Politics 01.14.2009

Last week, op-ed page columnist Lanny Keller of The Advocate nailed — in his distinctive, witty style — what is probably the biggest obstacle facing our enormously talented, freshly minted young governor in his ultimate quest for the presidency: his propensity to over-talk and under-listen. There’s been little in south Louisiana mainstream media (including this paper) about Jindal’s obvious problem, but Keller’s “Inside Report” column lays it out with refreshing, dry style.

Keller quotes conservative national columnist Cal Thomas who, like Jindal, was also on hand to speak in Baton Rouge recently at the Louisiana Association of Business and Industry’s annual meeting. “I had a wonderful interview with your governor,” said Thomas. “Forty-five minutes, one question.”
Keller’s piece opens with, “Memo to meeting planners: Invite the governor at your own risk,” and continues with nuggets like, “Whether in the audience or at the podium, one of the most-dreaded phrases in the Jindal administration has to include, ‘I just want to make five or six more quick points.’”
Later, Keller writes, “The audience of business people was almost entirely Jindal enthusiasts. At least at the start. Many of them work for companies, so they know the feeling of sitting at an event that is run with the give-and-take of one of Saddam Hussein’s Cabinet meetings.”

It’s funny and painful at the same time. The 37-year-old governor is a hugely talented, ambitious guy with — in all probability — a great national-level future. But as Keller points out, “This is not simply a matter of style. The governor typically will filibuster so long, and scoot out of meetings so quickly, that he’s not there long enough to do any listening, or — heaven forfend! — answer questions.”

Someone close to the gov needs to tell him — before Jan. 22, when he’ll be in Lafayette delivering the keynote address at the chamber’s annual banquet.

The day after Don Cravins Jr. announced that he is accepting a new job in Washington and will be leaving the state legislature, his mother, Pat Cravins, has announced that she aims to keep her son’s state senate seat in the family. The legislature is expected to soon call a special election for the District 24 seat, which will likely come before the legislative session begins in late April. Pat Cravins says she reached her decision to run after seeing her son grapple with his decision to leave. “I told him, ‘Don’t you worry,’” she says. “If mama is given that opportunity, I’ll take care of it. What better hands can you leave your unfinished work in but your mom’s hands.” Cravins adds that because she hails from North Lafayette and now lives in Opelousas, she is connected with people throughout the sprawling district.

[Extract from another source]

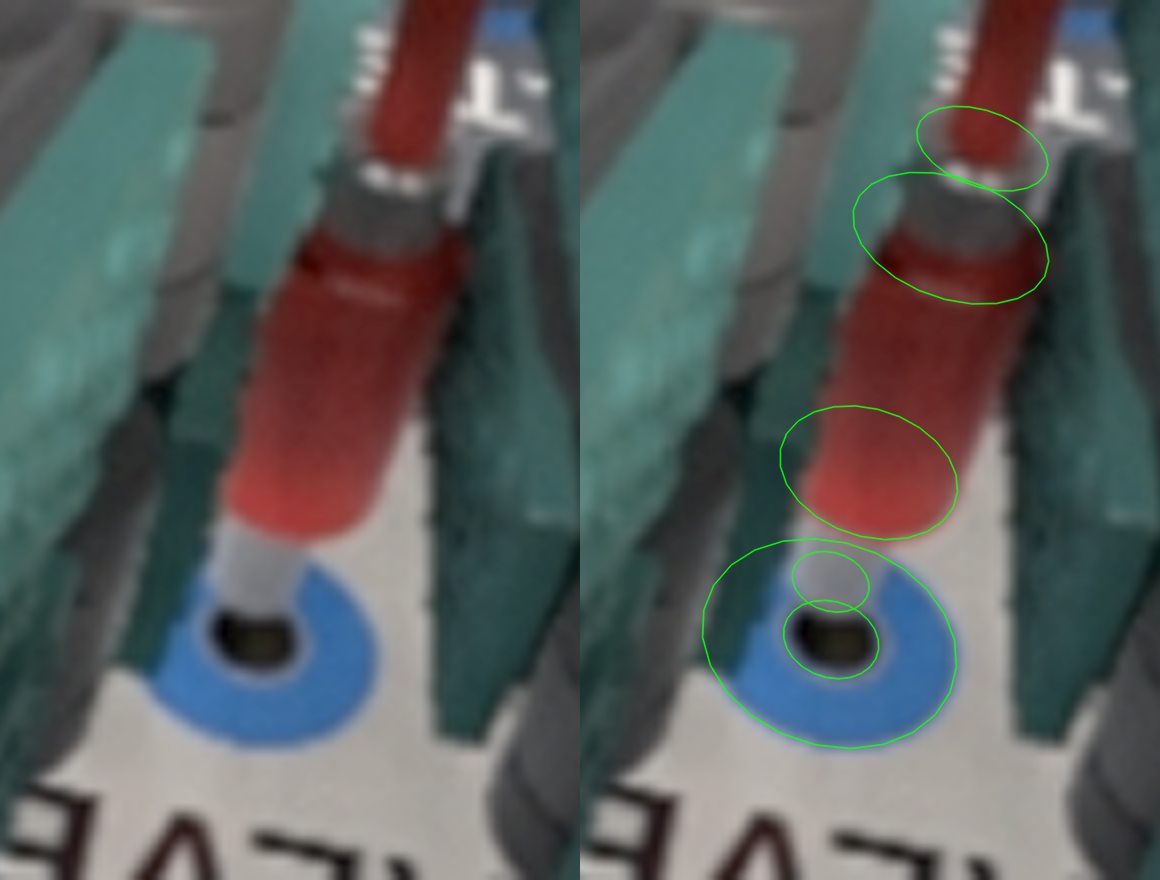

Pat Cravins currently is the speech and theater director at the Magnet Academy for the Cultural Arts in Opelousas. She also taught at Paul Breaux Middle School in Lafayette for 25 years, is a playwright, and briefly ran Pat’s Café Creole restaurant (now Laura’s II) on North University. Aside from Cravins, the only other announced contender is Opelousas state Rep. Elbert Guillory. Others rumored to be eyeing the race include former state Rep. Wilfred Pierre, Lafayette city-parish councilman Brandon Shelvin, former Lafayette city-parish councilman Chris Williams, and retired state Police Superintendent Terry Landry.

Since it was created in 1991, State Senate District 24 has always been represented by a member of the Cravins family. Don Cravins Sr. served the district for 16 years. When he stepped down in 2006, Don Cravins Jr. was elected to replace him without opposition. Cravins Jr. easily won re-election last year with 74 percent of the vote. To those who may argue against the family continuing their hold on the district, Pat Cravins has this to say: “If we had had a bad reputation in this so-called dynasty, I’d probably be running in another direction. I think those [in my family] who served before me served well with honor and with dignity.”

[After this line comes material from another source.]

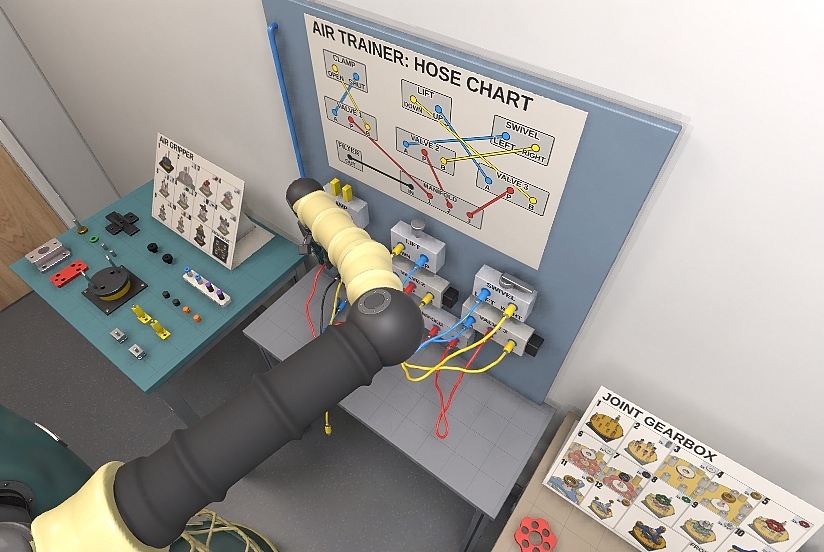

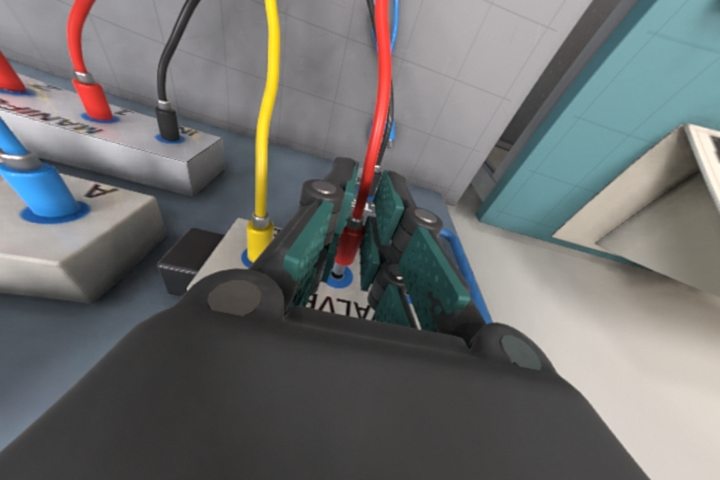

Note to D.C. prostitutes: Senator David Vitter is way too busy to hang out with you anymore. A year after admitting a “serious sin” involving a D.C. prostitution ring, Vitter is making it clear that he’s not messing around at the office anymore.

Fresh into their new session, many members of Congress are yet to file any bills. Not David Vitter. He filed 34 on the first day. The Times-Picayune reported last week that Vitter’s filing frenzy is of a predictably hardline conservative agenda: abortion, public prayer, stem cell research, home schooling, drugs, the death penalty, illegal immigration and protecting the American flag. You name it, he’s got it covered. Modest as always, Vitter says it’s just business as usual.

“It’s pretty much my normal procedure, “ he tells the T-P. “Between the election and the end of the year is a pretty quiet time in most offices. We’re not particularly quiet. We’re pretty organized, and we want to get to work on these things from the get-go.”

And don’t be mistaken. Should you be thinking that these polemical issues are taking up all Vitter’s time, he clarifies that he is still working nonstop on bringing home funding for levees and I-49. “No one should take the list of bills I put in the hopper the first day as some sort of conscious list of my top priorities,” he says. “These are certainly things I care about, but a lot of things would rank even higher than some of them but don’t take the form of a discrete bill. There are the huge priorities that I work on all the time.